The political ball was already rolling before US President-elect Donald Trump made clear he believed that Europe is not pulling its weight within the alliance and questioned why the US pays so much into an organization he described in March as "obsolete." He told reporters during his presidential election campaign that he rejected the idea that the US should be "the world's policeman."
His comments rang true in the corridors of the EU, where the migrant crisis and the increase in mainland Europe terrorist attacks had brought the security of EU borders and the need to improve intra-EU intelligence-sharing to the fore. There were calls for an 'EU army' — a phrase always rebuffed by Brussels.
EU foreign ministers announced, November 2016, the establishment of a rapid reaction force that will involve EU Battlegroups, "air security operations" and "maritime security or surveillance operations," with its own headquarters, working alongside NATO.
Soon after, the Commission announced the creation of a new European Defense Fund, which would "support Member States' more efficient spending in joint defense capabilities" including research into "innovative defense technologies such as electronics, metamaterials, encrypted software or robotics" and the procurement of new assets, such as drone technology and jointly-bought helicopters to reduce costs.
EU-NATO Military Dance — Who Leads?
The idea of the EU establishing itself as a military alliance — separate from NATO — was anathema to many NATO advocates, although Britain's decision to pull out of the EU was seen as giving impetus to an ever-closer EU alliance, which included military powers.
"An EU army would undermine deterrence and cripple NATO, weakening European defenses when we face increasing threats from Russia, the Middle East and radical Islam," Col Richard Kemp, a former Commander of British Forces in Afghanistan, wrote in the London Daily Telegraph, May, 2016.
NATO Secretary General Jens Stoltenberg welcomed plans for the EU to increase cooperation in defense resources and funding, while cautiously suggesting these should be "complementary" to and "strengthen" the Transatlantic — and US dominated — military alliance.
At a meeting with EU High Representative Federica Mogherini and EU foreign ministers, December 6, Stoltenberg said: "We welcome stronger European defense, but [we need] to make sure that this is done in a way that is complementary to NATO. We need to keep close cooperation between NATO and the EU."
"Questions have been asked related to the strength of the Transatlantic bond. I think the best way to respond to those questions is to deliver stronger NATO-EU cooperation, which strengthens the Transatlantic bond," he said.

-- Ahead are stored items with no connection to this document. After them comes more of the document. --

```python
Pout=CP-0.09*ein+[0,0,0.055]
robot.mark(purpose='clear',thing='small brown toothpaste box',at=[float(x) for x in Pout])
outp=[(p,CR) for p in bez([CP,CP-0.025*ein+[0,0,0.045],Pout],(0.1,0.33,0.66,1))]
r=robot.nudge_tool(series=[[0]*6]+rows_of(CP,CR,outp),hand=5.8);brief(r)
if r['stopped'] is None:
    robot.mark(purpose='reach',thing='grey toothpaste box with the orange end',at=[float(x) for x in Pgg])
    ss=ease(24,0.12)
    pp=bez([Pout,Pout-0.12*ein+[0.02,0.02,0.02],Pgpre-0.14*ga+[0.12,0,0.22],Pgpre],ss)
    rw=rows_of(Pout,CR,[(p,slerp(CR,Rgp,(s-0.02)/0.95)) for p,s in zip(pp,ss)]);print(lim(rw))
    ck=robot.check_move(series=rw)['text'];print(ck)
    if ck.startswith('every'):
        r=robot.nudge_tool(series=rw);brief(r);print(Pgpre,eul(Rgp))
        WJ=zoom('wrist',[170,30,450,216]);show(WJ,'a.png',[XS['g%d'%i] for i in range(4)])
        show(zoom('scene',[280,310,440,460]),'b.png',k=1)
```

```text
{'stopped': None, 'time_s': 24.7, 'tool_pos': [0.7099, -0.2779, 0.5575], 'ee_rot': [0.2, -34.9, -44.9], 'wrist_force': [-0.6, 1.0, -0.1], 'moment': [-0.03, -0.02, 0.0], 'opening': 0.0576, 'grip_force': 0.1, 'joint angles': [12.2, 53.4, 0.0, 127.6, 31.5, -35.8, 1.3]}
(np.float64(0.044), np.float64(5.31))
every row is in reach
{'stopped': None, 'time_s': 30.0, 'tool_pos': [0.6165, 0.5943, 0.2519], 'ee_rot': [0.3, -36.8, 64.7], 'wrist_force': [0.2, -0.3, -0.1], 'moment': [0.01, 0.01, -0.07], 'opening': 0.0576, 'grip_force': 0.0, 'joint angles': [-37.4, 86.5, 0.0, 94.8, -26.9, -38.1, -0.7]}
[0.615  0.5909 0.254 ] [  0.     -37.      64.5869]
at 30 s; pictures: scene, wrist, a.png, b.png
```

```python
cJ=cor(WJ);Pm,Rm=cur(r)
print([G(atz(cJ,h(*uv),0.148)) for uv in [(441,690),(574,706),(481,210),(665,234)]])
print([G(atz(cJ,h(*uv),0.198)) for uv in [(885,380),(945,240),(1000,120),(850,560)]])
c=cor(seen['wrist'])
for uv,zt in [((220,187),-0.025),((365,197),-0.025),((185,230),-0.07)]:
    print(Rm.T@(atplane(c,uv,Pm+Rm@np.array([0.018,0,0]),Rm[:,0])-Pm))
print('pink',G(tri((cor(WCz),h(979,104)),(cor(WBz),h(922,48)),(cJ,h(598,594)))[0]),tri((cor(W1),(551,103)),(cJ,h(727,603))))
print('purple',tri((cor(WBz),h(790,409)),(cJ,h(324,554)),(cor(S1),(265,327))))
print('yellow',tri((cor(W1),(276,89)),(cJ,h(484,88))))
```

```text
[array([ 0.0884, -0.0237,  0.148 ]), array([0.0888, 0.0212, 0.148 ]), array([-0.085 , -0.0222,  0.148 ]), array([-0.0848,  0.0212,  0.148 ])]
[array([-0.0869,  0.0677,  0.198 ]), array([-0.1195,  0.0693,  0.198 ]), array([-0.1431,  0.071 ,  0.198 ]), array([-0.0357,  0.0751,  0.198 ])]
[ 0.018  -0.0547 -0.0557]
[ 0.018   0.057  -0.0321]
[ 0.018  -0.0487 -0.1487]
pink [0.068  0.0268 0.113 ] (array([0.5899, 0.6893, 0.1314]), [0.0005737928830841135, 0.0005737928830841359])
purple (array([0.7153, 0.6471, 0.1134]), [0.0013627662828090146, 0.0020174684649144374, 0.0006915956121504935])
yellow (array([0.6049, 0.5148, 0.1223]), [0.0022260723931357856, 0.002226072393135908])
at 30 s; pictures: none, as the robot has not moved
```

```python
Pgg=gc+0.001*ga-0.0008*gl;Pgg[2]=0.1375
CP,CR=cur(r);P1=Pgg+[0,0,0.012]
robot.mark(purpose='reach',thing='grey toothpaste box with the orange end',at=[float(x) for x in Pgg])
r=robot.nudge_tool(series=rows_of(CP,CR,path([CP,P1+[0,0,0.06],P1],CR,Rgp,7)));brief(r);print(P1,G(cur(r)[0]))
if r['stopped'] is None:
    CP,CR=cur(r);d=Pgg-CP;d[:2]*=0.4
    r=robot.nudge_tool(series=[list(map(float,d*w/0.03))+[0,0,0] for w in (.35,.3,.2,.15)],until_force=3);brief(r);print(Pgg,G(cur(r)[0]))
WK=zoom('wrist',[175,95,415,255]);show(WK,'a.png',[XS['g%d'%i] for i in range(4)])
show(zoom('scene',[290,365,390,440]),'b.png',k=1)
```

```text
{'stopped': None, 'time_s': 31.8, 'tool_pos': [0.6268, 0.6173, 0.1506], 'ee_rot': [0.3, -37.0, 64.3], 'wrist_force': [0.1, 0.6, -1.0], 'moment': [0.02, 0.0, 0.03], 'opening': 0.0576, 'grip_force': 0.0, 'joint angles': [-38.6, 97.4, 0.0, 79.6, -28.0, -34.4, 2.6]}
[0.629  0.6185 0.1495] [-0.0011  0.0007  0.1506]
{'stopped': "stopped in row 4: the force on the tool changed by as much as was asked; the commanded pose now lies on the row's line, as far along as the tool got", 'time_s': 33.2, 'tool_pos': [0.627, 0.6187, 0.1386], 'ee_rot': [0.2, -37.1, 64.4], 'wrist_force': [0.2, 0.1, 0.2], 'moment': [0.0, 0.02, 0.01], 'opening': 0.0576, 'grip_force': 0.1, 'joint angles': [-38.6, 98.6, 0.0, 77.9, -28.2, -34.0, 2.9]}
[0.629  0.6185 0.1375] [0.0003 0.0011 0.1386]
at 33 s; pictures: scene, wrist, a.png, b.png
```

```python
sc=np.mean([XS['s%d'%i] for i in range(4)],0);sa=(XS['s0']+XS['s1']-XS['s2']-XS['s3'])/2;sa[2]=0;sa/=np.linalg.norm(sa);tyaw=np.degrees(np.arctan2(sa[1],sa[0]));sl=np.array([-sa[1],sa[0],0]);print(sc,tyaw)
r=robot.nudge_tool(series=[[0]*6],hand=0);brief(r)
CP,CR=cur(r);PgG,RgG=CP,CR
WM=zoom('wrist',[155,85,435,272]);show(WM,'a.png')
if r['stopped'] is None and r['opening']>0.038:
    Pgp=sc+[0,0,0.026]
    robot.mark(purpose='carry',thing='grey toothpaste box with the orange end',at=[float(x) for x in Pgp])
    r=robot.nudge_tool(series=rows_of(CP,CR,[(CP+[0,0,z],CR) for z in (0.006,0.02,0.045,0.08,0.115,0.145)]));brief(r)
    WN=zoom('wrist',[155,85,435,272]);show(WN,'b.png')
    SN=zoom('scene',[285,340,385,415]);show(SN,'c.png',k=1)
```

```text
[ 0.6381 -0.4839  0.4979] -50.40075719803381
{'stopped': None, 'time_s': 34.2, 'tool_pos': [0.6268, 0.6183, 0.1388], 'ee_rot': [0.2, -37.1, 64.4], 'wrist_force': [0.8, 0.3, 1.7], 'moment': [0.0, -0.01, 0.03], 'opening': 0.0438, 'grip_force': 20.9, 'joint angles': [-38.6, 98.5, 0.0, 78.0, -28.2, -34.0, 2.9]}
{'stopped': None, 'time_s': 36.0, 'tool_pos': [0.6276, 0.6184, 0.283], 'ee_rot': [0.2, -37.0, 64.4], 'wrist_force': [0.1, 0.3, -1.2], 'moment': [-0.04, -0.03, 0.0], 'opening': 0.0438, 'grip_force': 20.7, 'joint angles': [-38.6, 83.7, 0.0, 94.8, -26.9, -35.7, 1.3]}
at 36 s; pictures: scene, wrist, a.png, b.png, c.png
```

Brussels is not only the HQ of the European Union, but it is also the "political and administrative center" of NATO and home to North Atlantic Council — NATO's senior political decision-making body.
The politics of a military alliance play as much a part in it as its hardware. The politico-military landscape in Brussels will be worth watching in 2017 — especially following Trump's inauguration, January 20 — to see where the real firepower lies: Washington or Brussels.